UN DIBATTITO ARRETRATO
Se si considera che i processi appena passati in rassegna costituiscono una delle frontiere più avanzate dell'evoluzione costituzionale, non può non sorprendere che, sino a questo momento, siano stati praticamente ignorati dal dibattito politico in corso nel Paese sulle riforme istituzionali.
In esso, l'attenzione è concentrata sui tradizionali oggetti dell'ingegneria costituzionale: la forma di Governo e la forma di Stato, con particolare riferimento all'articolazione territoriale del potere. Manca, invece, una consapevole presa di coscienza delle esigenze di articolazione funzionale del potere che i processi sommariamente passati in rassegna pongono sul tappeto.
Non voglio dire che i problemi della forma di Governo e quelli della riforma degli enti territoriali (in vista del loro, non più rinviabile, potenziamento) non siano problemi centrali; e che, quindi, una stagione di riforme costituzionali non debba fare necessariamente i conti con essi. Ma una riforma costituzionale che nascesse all'insegna di innovazioni circoscritte a questi due ambiti sarebbe una riforma vecchia, che farebbe uso di uno strumentario il cui superamento è denunziato dagli stessi sviluppi della nostra legislazione ordinaria. Senza contare che una delle direttrici delle riforme in cantiere rende ineludibile questo allargamento prospettico.
Mi riferisco al rafforzamento complessivo delle autonomie territoriali e alle ipotesi di transizione al federalismo. Dietro i progetti che si muovono in questa direzione c'è la consapevolezza che il centralismo ha fatto il suo tempo. Ma c'è anche l'insofferenza nei confronti di una statualità invadente, nella quale le articolazioni del potere pubblico siano espressione di un pluralismo apparente, come quello largamente sperimentato nella fase pregressa.

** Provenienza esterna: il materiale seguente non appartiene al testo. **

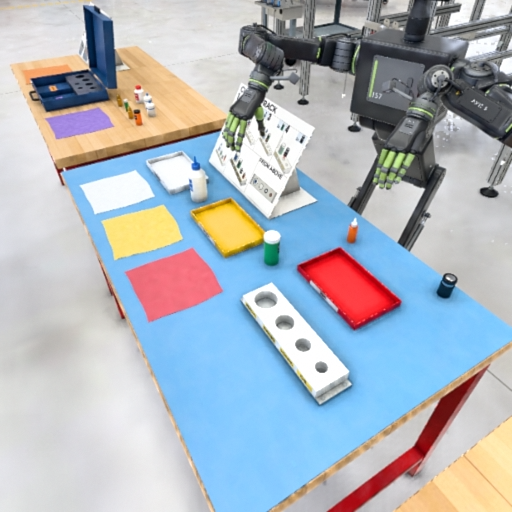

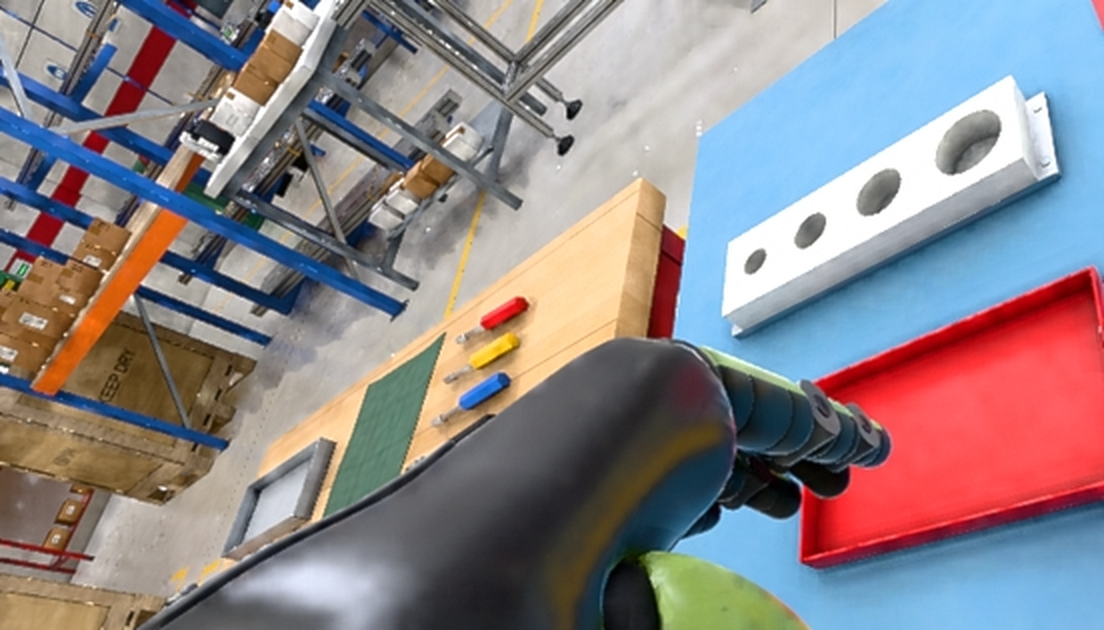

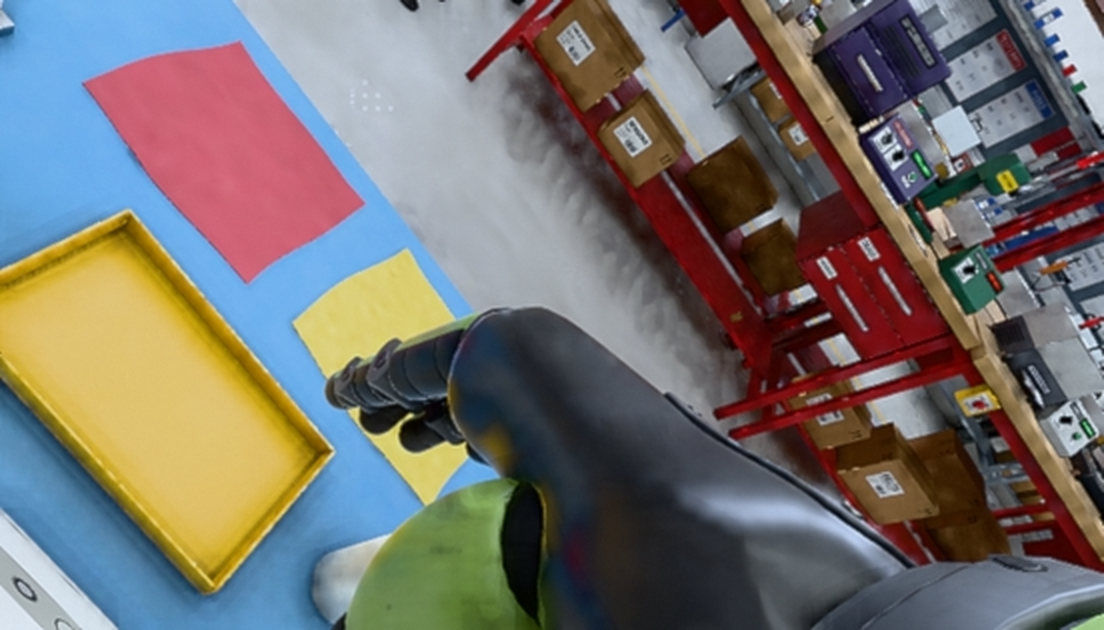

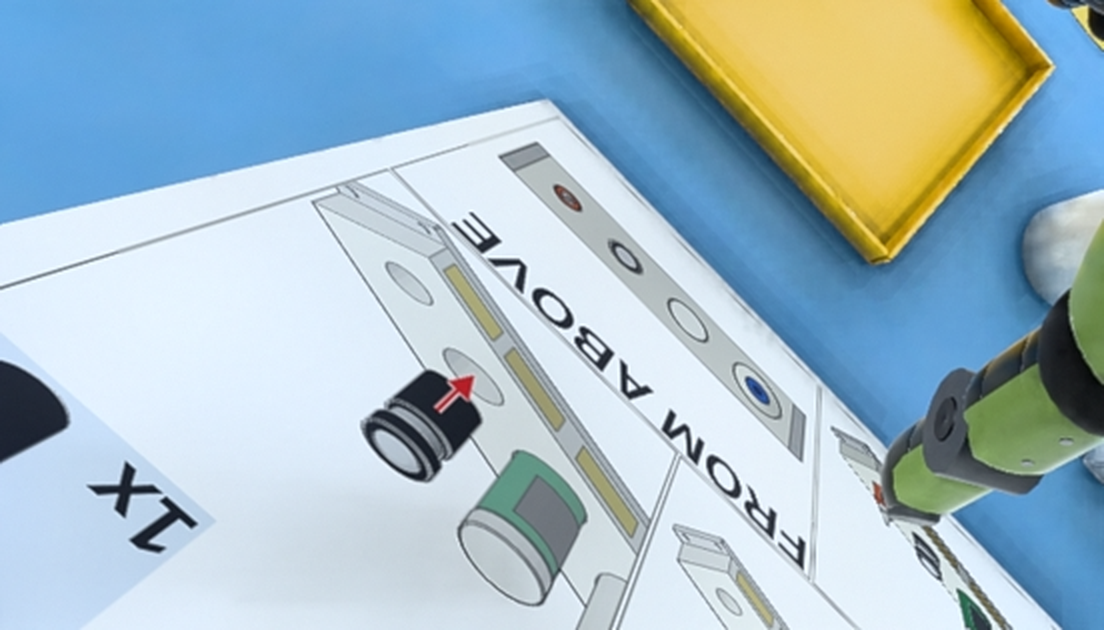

Vi è, quindi, una delle idee forti del costituzionalismo del nostro tempo: il principio di sussidiarietà. Il quale, com'è noto, non presenta una dimensione esclusivamente verticale, limitata ai rapporti tra entità territoriali di diverso livello, ma presenta anche una dimensione orizzontale che riguarda le relazioni tra le diverse espressioni del pluralismo istituzionale e sociale. Di qui, una carica espansiva, la quale travalica il circuito delle istituzioni politico-rappresentative, chiamando in causa soggetti diversi, la cui legittimazione sia autonoma rispetto a tale circuito.
In questa prospettiva, una delle esigenze irrinunciabili è che il destino dell'arcipelago di cui parla Predieri non venga abbandonato a i mutevoli orientamenti delle maggioranze parlamentari, ma trovi nella Costituzione la propria prefigurazione e la propria garanzia. E', in altri termini, necessario riprendere il cammino interrotto, sviluppando e aggiornando il progetto pluralistico già presente, almeno in nuce, nella Carta del 1947.

Relazione al Convegno su "Le autonomie funzionali: le Camere di Commercio, problemi e prospettive" (CNEL, 20.3.1996).